Instead the blower outlet conduit 96 may abut or partially envelope
the housing 80. In such an instance, the heating element 106 may be
mounted to the housing 80 where the blower outlet conduit 96 abuts
or partially envelops the housing 80 such that the heating element
106 may heat the liquid in the housing 80 and the air in the blower
outlet conduit 96. It should be noted that while the blower 92 has
been illustrated as being fluidly coupled with the blower outlet
conduit 96 upstream from the heating element 106 such that heated
air does not pass through the blower 92, the blower 92 may also be
located downstream from the heating element 106 such that heated
air is passed through the blower 92.
[0027] Referring to FIG. 5, the dishwasher 10 can be configured to
selectively supply liquid and/or air to only one of the
compartments 14, 16. As illustrated, a liquid manifold 110 can
fluidly couple the outlet conduit 86 of the recirculation pump 76
to the first and second supply conduits 62, 66. A liquid diverter
112 can be provided in the liquid manifold 110 for selectively
directing liquid to one of the first and second supply conduits 62,
66. The liquid diverter 112 can also selectively direct liquid to
both the first and second supply conduits 62, 66 at the same time.
Likewise, an air manifold 114 can fluidly couple the blower outlet
conduit 96 of the blower 92 to the first and second air conduits
98, 100. An air diverter 116 can be provided within the air
manifold 114 for selectively directing air from the blower 92 to
one of the first and second air conduits 98, 100. The diverters
112, 116 can be multi-position valves.
[0028] FIG. 6 is a schematic view of a controller 120 of the
dishwasher of FIG. 1. As illustrated, a single controller 120 can
be provided for both compartments 14, 16, and may be operably
coupled to various components of the dishwasher 10 to implement a
cleaning cycle in one or both of the compartments 14, 16. For
example, the controller 120 may be coupled with the recirculation
pump 76 for circulation of liquid in the wash tubs 34, 44 and the
drain pump 78 for drainage of liquid from the tubs 34, 44. The
controller 120 may also be operably coupled with the blower 92 to
provide air into the tubs 24, 44. The controller 120 may also be
coupled with the heating element 106 to heat the liquid and/or air
depending on the step being performed in the cycle of operation. If
the heating element 106 is capable of supplying different wattages,
then the controller 120 may also control that aspect of the heating
element 106. The controller 120 may be coupled with the diverters
112, 116 for selectively providing air and liquid to the treating
chambers 36, 46. The controller 120 may also be coupled with one or
more temperature sensors 122, which are known in the art, such that
the controller 120 may control the duration of the steps of the
cycle of operation based upon the temperature detected in the
treating chambers 36, 46 or in one of various conduits of the
dishwasher 10. The controller 120 may also receive inputs from one
or more other additional sensors 124, examples of which are known
in the art. Non-limiting examples of additional sensors 124 that
may be communicably coupled with the controller include a moisture
sensor, a door sensor, a detergent and rinse aid presence/type
sensor(s). The controller 120 may also be coupled to dispensers 126
provided in each of the compartments 14, 16, which may dispense a
detergent during the wash step of the cycle of operation or a rinse
aid during the rinse step of the cycle of operation. Alternatively,
a single dispenser may be shared by both compartments 14, 16.

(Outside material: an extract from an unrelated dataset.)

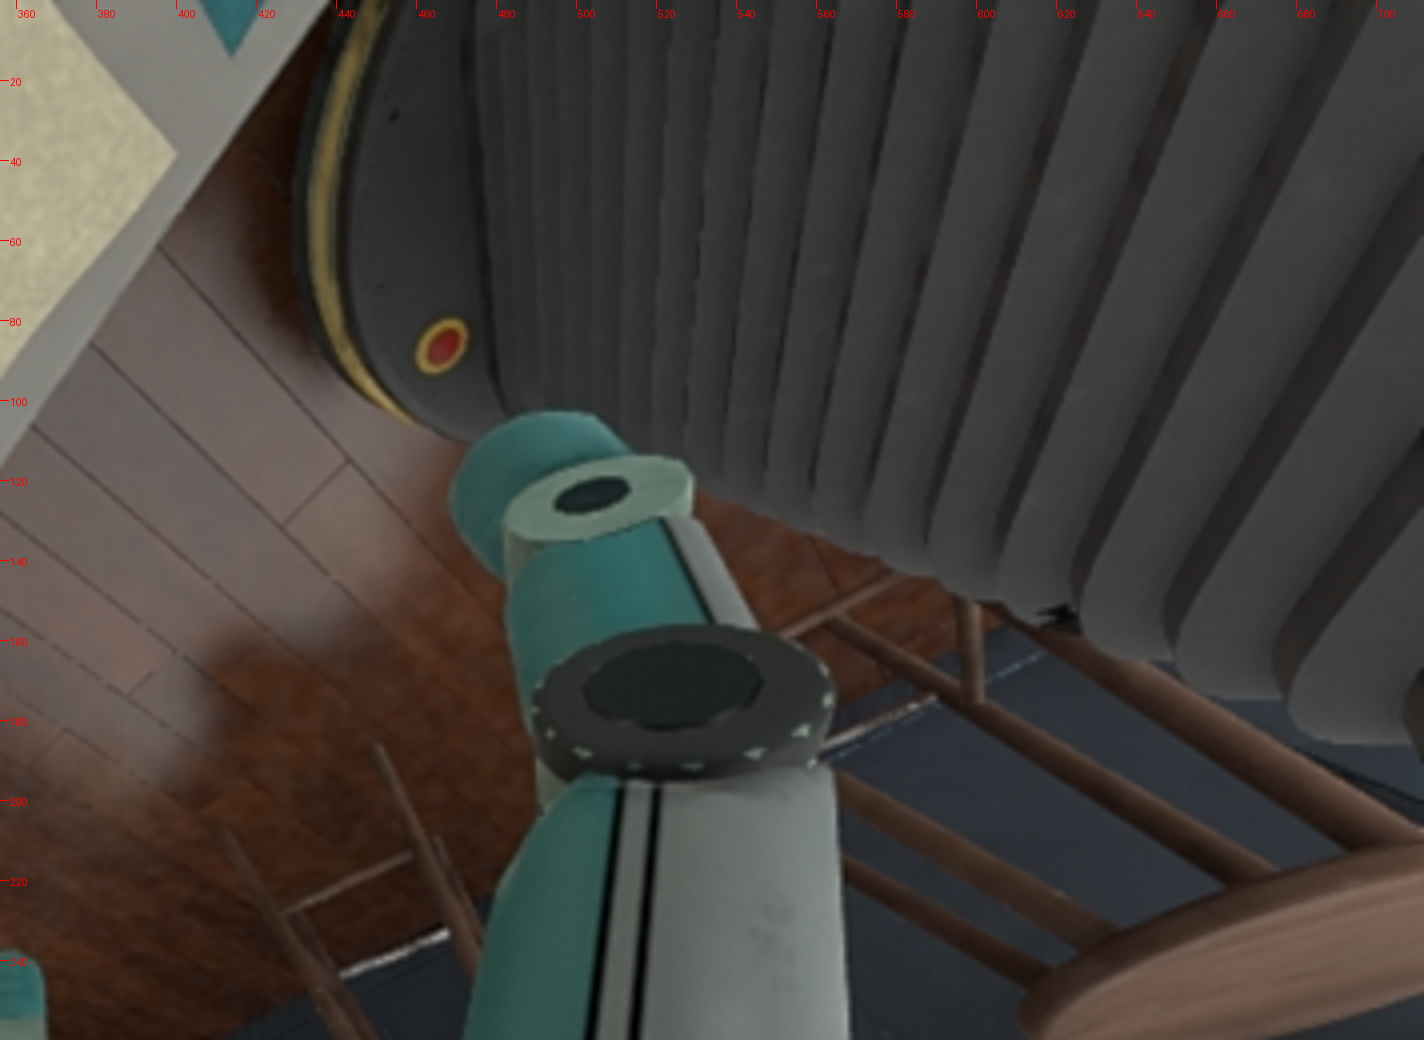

[0029] The dishwasher 10 may be preprogrammed with a number of
different cleaning cycles from which a user may select one cleaning
cycle to clean a load of utensils. Examples of cleaning cycles
include normal, light/china, heavy/pots and pans, and rinse only. A
control panel or user interface 126 for use in selecting a cleaning
cycle can be provided on the dishwasher 10 and coupled to the
controller 120. The user interface 126 can be provided above the
upper compartment 16 and can include operational controls such as
dials, lights, switches, and displays enabling a user to input
commands to the controller 120 and receive information about the
selected cleaning cycle. Alternately, the cleaning cycle may be
automatically selected by the controller 120 based on soil levels
sensed by the dishwasher 10 to optimize the cleaning performance of
the dishwasher 10 for a particular load of utensils. The cleaning
cycles may automatically dictate the supply of different fluids
(i.e. air and/or water) to the treating chambers 36, 46.

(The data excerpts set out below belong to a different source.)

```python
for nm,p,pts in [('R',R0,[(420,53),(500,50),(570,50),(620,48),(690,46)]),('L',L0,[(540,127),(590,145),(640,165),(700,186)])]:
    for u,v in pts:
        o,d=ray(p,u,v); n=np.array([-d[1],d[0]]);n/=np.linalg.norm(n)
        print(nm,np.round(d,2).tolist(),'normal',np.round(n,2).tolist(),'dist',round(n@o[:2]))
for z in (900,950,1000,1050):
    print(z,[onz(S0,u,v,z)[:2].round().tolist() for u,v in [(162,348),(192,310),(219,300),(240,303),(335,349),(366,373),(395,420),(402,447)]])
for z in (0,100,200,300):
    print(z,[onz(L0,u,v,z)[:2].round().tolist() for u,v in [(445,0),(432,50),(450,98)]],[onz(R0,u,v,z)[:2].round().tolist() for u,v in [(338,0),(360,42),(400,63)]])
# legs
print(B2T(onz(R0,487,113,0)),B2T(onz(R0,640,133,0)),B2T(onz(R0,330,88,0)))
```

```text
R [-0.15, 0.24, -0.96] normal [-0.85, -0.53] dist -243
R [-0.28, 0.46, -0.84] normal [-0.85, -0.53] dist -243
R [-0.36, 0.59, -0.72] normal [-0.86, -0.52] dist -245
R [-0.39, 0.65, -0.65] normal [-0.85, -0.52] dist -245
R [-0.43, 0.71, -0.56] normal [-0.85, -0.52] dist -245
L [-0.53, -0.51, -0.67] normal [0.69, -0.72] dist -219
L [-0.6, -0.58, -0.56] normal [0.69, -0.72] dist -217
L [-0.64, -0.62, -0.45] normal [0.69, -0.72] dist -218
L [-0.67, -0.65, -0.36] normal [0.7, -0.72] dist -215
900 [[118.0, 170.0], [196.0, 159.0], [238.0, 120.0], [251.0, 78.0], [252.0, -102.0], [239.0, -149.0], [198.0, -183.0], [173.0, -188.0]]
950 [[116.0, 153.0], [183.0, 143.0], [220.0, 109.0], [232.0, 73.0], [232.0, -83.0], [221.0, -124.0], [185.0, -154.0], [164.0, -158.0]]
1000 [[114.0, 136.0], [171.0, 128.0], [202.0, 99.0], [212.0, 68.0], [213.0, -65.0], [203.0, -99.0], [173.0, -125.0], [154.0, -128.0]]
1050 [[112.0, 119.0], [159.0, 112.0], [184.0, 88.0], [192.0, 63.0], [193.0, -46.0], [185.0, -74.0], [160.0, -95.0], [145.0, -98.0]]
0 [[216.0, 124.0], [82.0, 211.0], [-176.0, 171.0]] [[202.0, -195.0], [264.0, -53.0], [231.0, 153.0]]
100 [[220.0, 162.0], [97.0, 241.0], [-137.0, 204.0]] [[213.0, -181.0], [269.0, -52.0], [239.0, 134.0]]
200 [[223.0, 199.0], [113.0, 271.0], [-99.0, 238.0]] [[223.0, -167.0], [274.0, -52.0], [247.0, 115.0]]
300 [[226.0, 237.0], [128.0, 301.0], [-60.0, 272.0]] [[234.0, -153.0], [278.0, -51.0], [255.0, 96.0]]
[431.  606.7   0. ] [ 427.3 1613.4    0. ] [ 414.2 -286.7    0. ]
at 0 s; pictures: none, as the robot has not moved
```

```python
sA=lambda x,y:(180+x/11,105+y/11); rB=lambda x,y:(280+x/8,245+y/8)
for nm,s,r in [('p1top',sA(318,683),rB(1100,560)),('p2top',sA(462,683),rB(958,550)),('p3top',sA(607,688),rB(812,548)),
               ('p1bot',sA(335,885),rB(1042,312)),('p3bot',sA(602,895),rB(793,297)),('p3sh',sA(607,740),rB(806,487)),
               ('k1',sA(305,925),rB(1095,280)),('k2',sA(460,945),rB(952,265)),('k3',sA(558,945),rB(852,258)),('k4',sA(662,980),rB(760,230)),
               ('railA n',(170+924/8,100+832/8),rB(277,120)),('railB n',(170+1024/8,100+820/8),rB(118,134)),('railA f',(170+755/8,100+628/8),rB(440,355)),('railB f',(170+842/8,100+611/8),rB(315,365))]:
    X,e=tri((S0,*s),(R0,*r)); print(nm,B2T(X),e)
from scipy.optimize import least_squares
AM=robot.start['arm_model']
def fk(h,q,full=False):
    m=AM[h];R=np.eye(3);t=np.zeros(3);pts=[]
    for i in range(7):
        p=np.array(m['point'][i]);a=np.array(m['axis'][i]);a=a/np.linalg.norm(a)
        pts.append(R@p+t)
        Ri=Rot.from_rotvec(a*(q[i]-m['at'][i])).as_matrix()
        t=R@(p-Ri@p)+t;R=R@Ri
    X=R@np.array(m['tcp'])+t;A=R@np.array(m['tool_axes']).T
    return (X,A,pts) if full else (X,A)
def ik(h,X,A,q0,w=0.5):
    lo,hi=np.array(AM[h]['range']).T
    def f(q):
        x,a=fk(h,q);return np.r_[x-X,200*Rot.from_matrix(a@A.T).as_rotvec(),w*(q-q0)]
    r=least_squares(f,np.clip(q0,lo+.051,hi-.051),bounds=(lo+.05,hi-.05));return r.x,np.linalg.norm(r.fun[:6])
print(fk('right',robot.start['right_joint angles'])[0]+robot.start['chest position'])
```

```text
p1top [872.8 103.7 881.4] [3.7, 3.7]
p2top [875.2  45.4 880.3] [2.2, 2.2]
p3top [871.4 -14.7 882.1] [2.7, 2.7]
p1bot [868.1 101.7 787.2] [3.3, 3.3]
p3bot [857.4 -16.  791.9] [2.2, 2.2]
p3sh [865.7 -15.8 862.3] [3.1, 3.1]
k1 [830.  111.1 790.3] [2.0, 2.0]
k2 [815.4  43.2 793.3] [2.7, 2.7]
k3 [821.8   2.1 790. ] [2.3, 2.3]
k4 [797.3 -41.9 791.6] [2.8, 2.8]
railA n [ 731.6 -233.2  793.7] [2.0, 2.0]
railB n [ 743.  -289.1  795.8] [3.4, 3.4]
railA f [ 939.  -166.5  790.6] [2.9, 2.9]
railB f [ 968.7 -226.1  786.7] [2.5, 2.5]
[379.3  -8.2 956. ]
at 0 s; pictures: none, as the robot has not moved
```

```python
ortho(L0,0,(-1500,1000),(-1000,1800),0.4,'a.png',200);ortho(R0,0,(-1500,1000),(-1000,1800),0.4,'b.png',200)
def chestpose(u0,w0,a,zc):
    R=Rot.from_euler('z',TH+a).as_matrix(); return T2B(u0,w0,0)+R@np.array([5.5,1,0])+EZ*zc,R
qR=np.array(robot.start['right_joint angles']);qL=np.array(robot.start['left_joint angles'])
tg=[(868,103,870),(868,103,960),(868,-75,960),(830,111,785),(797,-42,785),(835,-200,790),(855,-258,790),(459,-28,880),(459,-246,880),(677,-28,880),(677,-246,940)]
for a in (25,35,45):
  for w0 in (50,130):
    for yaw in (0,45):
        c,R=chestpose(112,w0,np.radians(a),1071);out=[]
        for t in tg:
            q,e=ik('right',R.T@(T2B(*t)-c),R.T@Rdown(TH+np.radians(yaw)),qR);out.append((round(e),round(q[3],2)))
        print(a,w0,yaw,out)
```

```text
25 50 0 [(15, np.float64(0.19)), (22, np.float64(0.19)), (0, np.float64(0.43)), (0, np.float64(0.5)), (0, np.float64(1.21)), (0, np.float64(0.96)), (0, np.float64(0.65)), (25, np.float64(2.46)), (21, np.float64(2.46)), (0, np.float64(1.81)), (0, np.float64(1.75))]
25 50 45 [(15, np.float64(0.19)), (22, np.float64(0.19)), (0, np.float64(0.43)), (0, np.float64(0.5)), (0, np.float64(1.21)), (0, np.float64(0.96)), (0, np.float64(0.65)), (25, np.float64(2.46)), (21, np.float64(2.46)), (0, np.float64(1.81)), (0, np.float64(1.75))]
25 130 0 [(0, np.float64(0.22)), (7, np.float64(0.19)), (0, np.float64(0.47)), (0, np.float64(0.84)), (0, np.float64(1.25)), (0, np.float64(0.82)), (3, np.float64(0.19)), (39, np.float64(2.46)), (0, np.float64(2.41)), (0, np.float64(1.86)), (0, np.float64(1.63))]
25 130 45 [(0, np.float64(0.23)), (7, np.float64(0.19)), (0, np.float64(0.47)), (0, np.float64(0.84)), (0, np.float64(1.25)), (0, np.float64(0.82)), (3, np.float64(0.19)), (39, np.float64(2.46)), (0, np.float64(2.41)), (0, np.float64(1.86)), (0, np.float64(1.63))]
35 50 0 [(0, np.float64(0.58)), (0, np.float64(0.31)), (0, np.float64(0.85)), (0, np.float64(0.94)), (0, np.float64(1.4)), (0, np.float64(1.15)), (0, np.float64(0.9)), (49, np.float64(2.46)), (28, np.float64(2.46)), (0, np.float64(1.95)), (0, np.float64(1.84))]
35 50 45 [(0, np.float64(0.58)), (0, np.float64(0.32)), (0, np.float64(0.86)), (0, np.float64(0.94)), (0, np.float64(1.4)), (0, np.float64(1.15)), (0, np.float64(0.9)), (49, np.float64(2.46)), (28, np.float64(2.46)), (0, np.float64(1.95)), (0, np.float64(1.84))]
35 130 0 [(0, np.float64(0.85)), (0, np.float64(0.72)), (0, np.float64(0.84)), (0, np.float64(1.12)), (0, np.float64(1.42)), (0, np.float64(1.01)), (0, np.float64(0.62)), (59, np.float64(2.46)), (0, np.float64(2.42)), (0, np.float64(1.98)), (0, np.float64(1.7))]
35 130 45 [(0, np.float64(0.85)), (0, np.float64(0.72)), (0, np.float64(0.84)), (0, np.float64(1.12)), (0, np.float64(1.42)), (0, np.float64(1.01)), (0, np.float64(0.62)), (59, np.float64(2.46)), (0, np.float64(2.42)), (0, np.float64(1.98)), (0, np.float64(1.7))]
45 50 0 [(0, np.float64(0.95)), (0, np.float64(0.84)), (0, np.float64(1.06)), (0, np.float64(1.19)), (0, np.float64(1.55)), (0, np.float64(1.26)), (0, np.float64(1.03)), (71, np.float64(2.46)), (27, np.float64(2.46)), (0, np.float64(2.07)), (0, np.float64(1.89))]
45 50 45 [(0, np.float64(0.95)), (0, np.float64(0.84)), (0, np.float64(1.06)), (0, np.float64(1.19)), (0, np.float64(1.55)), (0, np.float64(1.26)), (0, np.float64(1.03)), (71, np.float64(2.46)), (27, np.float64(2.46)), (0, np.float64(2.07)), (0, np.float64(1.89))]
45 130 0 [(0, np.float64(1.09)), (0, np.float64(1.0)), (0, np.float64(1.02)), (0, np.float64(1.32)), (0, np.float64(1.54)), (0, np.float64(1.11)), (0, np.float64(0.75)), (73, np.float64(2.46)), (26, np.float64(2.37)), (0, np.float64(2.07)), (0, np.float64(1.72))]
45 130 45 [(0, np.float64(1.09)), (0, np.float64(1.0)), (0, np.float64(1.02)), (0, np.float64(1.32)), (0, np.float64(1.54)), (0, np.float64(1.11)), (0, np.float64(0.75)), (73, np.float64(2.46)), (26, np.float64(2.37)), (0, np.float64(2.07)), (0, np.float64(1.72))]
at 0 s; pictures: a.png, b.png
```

[0030] The controller 120 may be provided with a memory 128 and a
central processing unit (CPU) 130. The memory 128 may be used for
storing control software that may be executed by the CPU 130 in
completing a cycle of operation using one or both compartments 14,
16 of the dishwasher 10 and any additional software. For example,
the memory 128 may store one or more pre-programmed cycles of
operation that may be selected by a user and completed by one of
the compartments 14, 16. A cycle of operation for the compartments
14, 16 may include one or more of the following steps: a wash step,
a rinse step, and a drying step. The wash step may further include
a pre-wash step and a main wash step. The rinse step may also
include multiple steps such as one or more additional rinsing steps
performed in addition to a first rinsing. The amounts of water
and/or rinse aid used during each of the multiple rinse steps may
be varied. The drying step may have a non-heated drying step (so
called "air only"), a heated drying step or a combination thereof.

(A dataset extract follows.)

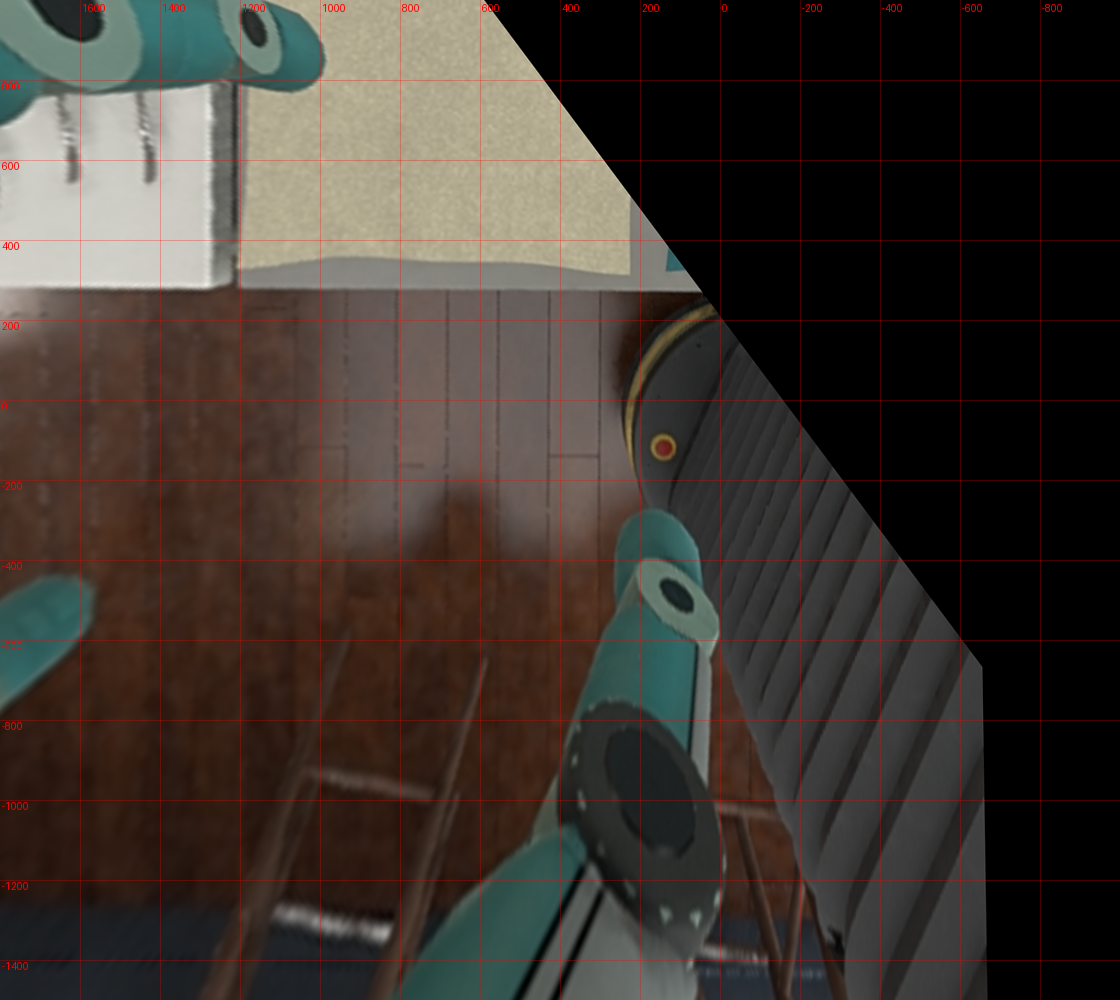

These multiple steps may also be performed by the compartments 14,
16 in any desired combination.
[0031] As illustrated herein, the controller 120 can be part of the
remote system 72 to provide a compact and modular assembly for
installation within the dishwasher 10, which also includes the pump
assembly 74, filter 90, and heating element 106. However, one or
more components shown as integrated with each other in the remote
system 72 can also be provided separately. For example, while the
heating element 106 is shown as integrated with other components in
the remote system 72, each the heating element 106 can also be
provided within its own independent heating system.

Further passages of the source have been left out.